Montag, 19. November 2018

Gratkowski und Tramontana: Instant Songs

Heute war die Bühne von Jazz in der Kammer minimalistisch besetzt, mit nur zwei Bläsern. Die aber hatten es in sich: ein Konzert voller musikalischer Experimente, eine überaus interessante Hör-Erfahrung!
Sebi Tramontana – Posaune
Frank Gratkowski – Saxophon 

Sowohl Posaune als auch Saxophon meint man oft in ihrer vollen Lautstärke zu kennen. Zu meiner Überraschung begann das Konzert aber nicht mit wilden und kräftigen Tönen, sondern ganz sacht, mit kleinen Melodiefetzen, einem leisen Auf und Ab von Tönen aus Frank Gratkowskis Saxophon, die Sebi Tramontana zurückspielte, in gegenseitig allmählich steigender Dynamik. Später dann drönende Klänge aus Gratkowskis Bassklarinette, die eine Art Marschrhythmus bilden, zu dem Tramontanas Posaune zu hören ist, diesmal als Melodiestimme.

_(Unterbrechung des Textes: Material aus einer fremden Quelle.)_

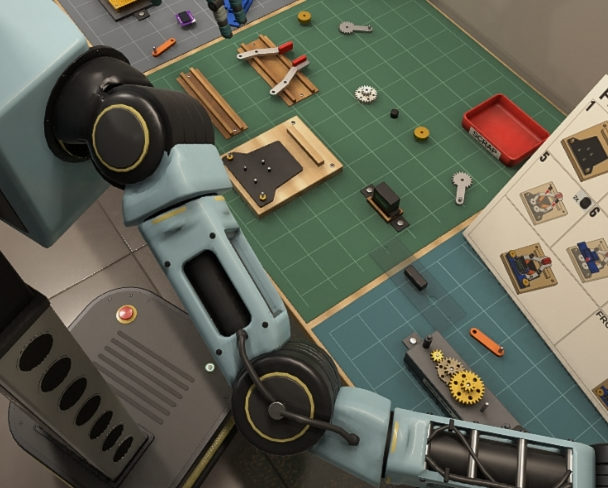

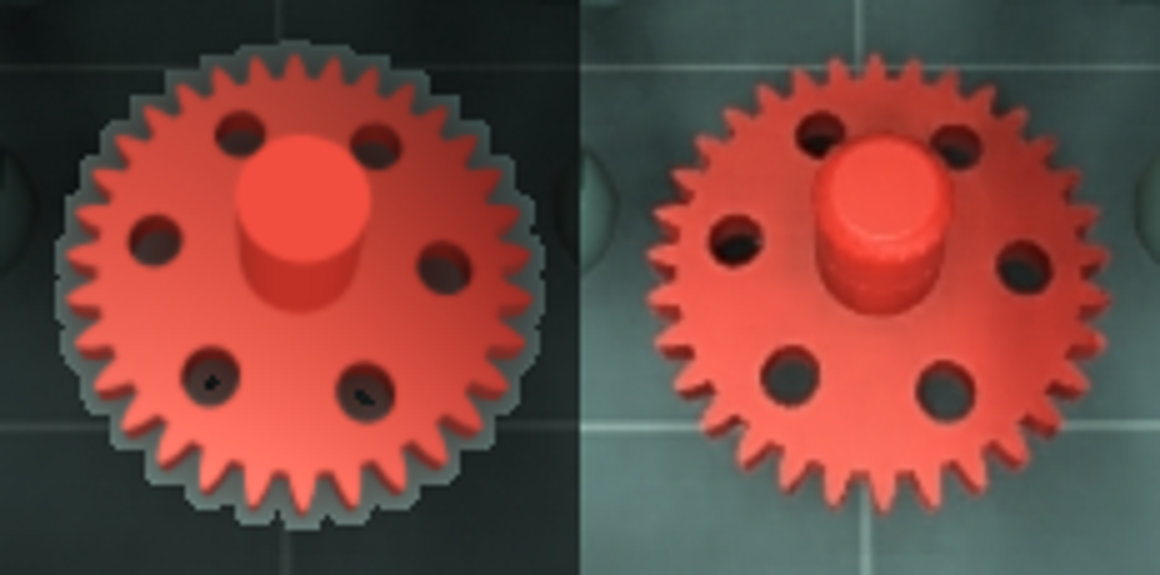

An vielen Stellen sind Posaune und Saxophon Percussionsinstrumente, da läßt Sebi Tramontane die Posaune im tiefen Baß schnarren, von ins Mundstück gesprochenen Silben unterbrochen, da schnalzt, zischt und wispert Frank Gratkowski auf seinem Saxophon. Als beide Musiker auch noch ihre Stimmen einsetzen und die instrumentalen Klänge mit gesungenen Worten begleiten, fangen die Grenzen an zu verschmelzen – was ist noch Instrument, was ist Stimme, und überhaupt, was ist Saxophon, was Posaune?

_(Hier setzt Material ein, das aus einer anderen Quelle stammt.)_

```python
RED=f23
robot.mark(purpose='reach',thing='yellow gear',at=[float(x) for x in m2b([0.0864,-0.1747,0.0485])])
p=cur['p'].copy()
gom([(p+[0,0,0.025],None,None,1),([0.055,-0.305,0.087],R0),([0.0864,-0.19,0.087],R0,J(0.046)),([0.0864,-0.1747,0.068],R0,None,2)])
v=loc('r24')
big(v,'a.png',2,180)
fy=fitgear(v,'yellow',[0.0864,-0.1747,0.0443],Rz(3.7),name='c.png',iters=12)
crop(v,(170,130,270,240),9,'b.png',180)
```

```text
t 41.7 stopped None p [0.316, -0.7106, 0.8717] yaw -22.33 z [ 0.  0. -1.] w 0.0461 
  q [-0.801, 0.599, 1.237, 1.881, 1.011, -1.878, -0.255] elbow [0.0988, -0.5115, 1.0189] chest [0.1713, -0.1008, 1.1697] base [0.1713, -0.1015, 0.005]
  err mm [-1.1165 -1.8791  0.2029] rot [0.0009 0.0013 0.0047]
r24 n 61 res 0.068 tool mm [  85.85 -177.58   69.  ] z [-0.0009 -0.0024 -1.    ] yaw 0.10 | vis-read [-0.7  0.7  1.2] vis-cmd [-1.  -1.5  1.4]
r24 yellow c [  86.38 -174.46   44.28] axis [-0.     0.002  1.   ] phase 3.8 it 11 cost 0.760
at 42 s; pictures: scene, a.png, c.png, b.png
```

Eine exakte Einordnung der Musik ist nicht einfach (und wohl auch nicht vorgesehen). Das was da auf der Bühne stattfindet, ist eher musikalisches Experiment, ist eher ein Spielen mit Tönen als eine durchkomponierte Musik. Ist auch nicht so sehr Free Jazz, wenngleich wirklich alles frei improvisiert und spontan stattfindet, sondern mehr ein gegenseitiges sich-Ideen-geben, ein Ausloten der Möglichkeiten der Instrumente. So erklärt es im Pausengespräch auch Frank Gratkowski: "es geht uns um erweiterte Spieltechniken auf den Instrumenten, darum, zu ergründen, was auf dem Saxophon und der Posaune alles geht. Für mich ist Komponieren Formen schaffen, und das passiert dann live auf der Bühne. Da ist wirklich nichts vorher abgesprochen und ist jedes mal anderes. 'Instant songs' eben".

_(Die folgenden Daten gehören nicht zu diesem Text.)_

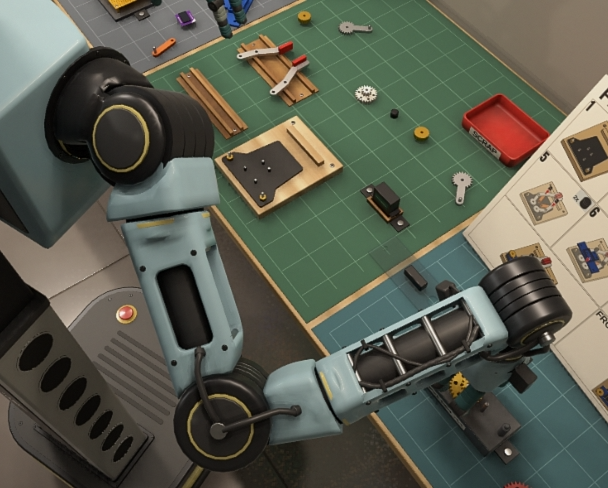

Das Probieren findet manchmal auch in sehr ungewohnten Spieltechniken seinen Ausdruck. Etwa wenn Gratkowski in Tramontanas großer Auswahl an Dämpfern einen für sein Saxophon sucht und, als er keinen findet, ein Wasserglas in den Trichter seines Instrumentes steckt. Die Dynamik ihrer Instrumente reizen sie an beiden Enden der Skala aus, wechseln zwischen schreiend lauten Tönen und dem Klappern der Klappen oder Fingerklopfen auf dem Blech, so leise, daß jedes Rascheln im Saal hörbar bleibt. Das Publikum dort lauscht aufmerksam allen Wendungen eines musikalischen Experimentierens, das selbstverständlich und unaufgeregt klingt und Freude macht zuzuhören.